Há uma década, a arrecadação anual era de aproximadamente R$ 120 milhões. A rota internacional de tráfico começava a dar os primeiros sinais de expansão em dois países vizinhos, Bolívia e Paraguai.
Agora, em vez de sufocada pelo poder estatal, a facção amplia seus tentáculos internacionais. O MPE e a Polícia Federal já têm provas de que o tráfico de drogas, principalmente o de cocaína, atravessou o Atlântico e desembarcou na Europa e na África. O Porto de Santos é o ponto de partida dos carregamentos. Traficantes de Portugal e Holanda, por exemplo, já estão entre os clientes do PCC.
Segundo o MPE, durante uma blitz recente em um navio, foram encontrados 100 quilos de cocaína com destino à Europa. A droga estava misturada a bolsas. Ainda não há, porém, estimativa da quantidade “exportada” para os dois continentes.
Células. O poderio financeiro do PCC está diretamente relacionado ao tráfico de drogas. “Quanto mais droga vendida, mais dinheiro para comprar armas e drogas, que dão retorno com mais dinheiro”, diz a desembargadora Ivana David, do Tribunal de Justiça de São Paulo (TJ-SP), ao explicar o ciclo de crescimento da organização.
Ivana, que acompanhou centenas de investigações contra a facção antes dos ataques de maio de 2006, diz acreditar que o PCC só cresceu porque os integrantes que exercem funções de chefia recrutam substitutos capazes de dar sequência às atividades criminosas, caso algum líder seja preso ou morto. “São como células. Quando uma sai, há outras prontas para assumir”, afirma.

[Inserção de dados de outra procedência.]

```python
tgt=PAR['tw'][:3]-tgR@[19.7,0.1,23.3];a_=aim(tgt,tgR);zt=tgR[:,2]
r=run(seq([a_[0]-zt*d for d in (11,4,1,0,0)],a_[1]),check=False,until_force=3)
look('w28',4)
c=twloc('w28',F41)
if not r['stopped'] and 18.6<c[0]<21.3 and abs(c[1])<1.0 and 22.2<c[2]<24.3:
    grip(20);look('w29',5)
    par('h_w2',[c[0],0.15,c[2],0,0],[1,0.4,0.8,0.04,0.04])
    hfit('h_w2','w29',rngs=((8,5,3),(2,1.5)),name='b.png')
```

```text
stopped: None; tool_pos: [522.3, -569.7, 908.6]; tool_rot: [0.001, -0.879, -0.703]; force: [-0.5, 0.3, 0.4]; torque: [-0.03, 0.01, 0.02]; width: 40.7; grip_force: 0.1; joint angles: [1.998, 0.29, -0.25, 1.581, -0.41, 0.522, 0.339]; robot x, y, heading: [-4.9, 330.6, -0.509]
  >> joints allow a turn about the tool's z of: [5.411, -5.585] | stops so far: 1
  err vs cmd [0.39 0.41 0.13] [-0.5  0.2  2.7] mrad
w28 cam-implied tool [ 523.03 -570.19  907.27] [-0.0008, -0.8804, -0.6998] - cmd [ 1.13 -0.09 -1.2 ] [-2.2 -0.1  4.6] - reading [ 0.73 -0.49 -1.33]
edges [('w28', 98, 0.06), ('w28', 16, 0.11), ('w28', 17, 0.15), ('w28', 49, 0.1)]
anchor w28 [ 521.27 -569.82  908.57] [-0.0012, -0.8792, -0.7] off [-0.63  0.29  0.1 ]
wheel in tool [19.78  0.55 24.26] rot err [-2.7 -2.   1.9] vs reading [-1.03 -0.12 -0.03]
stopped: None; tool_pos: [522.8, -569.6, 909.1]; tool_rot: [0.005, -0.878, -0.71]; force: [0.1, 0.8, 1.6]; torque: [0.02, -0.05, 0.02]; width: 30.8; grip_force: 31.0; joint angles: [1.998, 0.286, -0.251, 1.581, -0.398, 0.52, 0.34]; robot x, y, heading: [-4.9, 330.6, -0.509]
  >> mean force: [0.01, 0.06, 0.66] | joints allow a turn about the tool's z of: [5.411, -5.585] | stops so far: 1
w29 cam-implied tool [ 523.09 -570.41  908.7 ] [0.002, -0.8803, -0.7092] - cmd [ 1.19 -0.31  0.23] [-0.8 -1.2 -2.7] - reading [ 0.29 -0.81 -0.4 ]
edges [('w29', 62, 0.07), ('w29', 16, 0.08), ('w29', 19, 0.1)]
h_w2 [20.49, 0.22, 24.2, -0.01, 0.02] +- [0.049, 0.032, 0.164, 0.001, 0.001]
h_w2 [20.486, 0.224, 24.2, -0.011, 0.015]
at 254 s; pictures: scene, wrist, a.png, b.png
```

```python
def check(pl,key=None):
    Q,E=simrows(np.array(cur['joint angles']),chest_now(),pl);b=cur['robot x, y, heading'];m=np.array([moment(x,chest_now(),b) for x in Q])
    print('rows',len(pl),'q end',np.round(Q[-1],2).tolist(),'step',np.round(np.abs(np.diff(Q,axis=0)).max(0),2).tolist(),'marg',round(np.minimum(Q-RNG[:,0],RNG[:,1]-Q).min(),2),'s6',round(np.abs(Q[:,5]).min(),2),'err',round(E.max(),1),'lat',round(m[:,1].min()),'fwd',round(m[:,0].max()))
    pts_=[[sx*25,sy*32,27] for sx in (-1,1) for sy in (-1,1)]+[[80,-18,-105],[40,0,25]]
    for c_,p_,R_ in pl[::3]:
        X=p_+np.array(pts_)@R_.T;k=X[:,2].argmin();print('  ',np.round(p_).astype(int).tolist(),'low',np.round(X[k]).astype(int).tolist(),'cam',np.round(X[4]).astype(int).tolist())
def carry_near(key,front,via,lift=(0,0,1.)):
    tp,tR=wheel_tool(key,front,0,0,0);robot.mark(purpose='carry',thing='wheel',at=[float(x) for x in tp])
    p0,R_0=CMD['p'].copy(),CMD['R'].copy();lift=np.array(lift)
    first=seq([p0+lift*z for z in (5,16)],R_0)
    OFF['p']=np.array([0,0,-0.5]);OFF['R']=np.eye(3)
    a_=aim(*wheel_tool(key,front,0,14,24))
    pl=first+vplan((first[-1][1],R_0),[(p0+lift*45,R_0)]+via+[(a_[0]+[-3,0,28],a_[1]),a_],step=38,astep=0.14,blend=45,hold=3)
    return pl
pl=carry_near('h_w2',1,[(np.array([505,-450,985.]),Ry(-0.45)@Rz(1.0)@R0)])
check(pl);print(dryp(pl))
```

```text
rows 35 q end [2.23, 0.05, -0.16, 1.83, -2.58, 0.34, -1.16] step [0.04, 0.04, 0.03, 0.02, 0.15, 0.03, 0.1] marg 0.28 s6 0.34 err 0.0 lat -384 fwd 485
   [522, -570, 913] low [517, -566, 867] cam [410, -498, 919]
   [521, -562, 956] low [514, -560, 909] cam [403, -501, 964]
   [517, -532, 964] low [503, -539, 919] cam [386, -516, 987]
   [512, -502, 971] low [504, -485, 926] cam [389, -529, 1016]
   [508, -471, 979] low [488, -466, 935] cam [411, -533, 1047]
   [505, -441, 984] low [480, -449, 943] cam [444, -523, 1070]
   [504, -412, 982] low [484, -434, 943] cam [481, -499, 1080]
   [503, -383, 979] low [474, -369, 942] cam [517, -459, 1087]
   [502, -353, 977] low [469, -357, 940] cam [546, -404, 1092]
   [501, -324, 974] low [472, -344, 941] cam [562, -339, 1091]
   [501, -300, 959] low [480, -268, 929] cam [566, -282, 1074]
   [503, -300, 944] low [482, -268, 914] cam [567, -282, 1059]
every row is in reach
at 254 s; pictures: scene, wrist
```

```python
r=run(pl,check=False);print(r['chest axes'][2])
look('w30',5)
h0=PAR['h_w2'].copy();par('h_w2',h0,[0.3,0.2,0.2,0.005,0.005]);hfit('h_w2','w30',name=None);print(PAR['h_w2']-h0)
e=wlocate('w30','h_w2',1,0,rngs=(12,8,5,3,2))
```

Uma amostra da força financeira do PCC, que se estrutura como uma empresa, está em uma planilha apreendida durante uma operação policial. Nela consta que a facção gastou mais de R$ 1,8 milhão com advogados só no primeiro semestre do ano passado em São Paulo. Nos outros Estados, o montante no período foi de mais de R$ 730 mil.
Transformação. O procurador de Justiça Márcio Sérgio Christino, contudo, avalia que o PCC “não necessariamente cresceu, mas mudou” nos últimos dez anos. “Eles tinham um perfil inicial mais limitado, mais politizado, com um discurso em defesa dos direitos da população carcerária. Com o tempo e com as ações criminosas, o partido sofreu mutações até chegar aonde chegou, uma dinâmica como a de uma grande empresa, mas com foco no tráfico, que permite arrecadação contínua.”
Um dos principais responsáveis pela mais completa investigação contra o PCC, o promotor Lincoln Gakiya, de Presidente Prudente, em parceria com colegas do Grupo de Atuação Especial de Combate ao Crime Organizado (Gaeco), denunciou 175 integrantes da facção em outubro de 2013. Ele pediu também a prisão preventiva de mais de cem bandidos (muitos já cumprindo pena) à Justiça e a internação da cúpula e de seus principais “assessores” no Regime Disciplinar Diferenciado (RDD), além de mandados de busca e apreensão na casa dos acusados e de parentes.
“A intenção era adotar as medidas simultaneamente justamente para cortar o contato das lideranças com seus subordinados diretos”, conta. A Justiça na cidade do oeste do Estado negou os pedidos. A Promotoria recorreu e aguarda decisão.
“Essa investigação serviu para mostrar, com provas, que o PCC nunca parou de praticar crimes. Ela expõe como a facção funciona e tem servido de base para investigações em outros Estados”, diz Gakiya.
A Secretaria da Segurança informou, por meio de nota, que desde 2006 “o orçamento para a pasta cresceu 94% acima da inflação do período, passando de R$ 9,3 bilhões para R$ 24,8 bilhões em 2016 – o montante é o triplo dos R$ 8,1 bilhões reservados pelo governo federal para todo o País”. A Secretaria de Administração Penitenciária afirmou que investe continuamente em modernização e ampliação da segurança no sistema prisional e, quando um detento é identificado como perigoso, “é imediatamente isolado nas penitenciárias 1 de Avaré ou 2 de Presidente Venceslau, onde o controle é ainda mais rigoroso – eles só podem sair algemados”. As informações são do jornal O Estado de S. Paulo.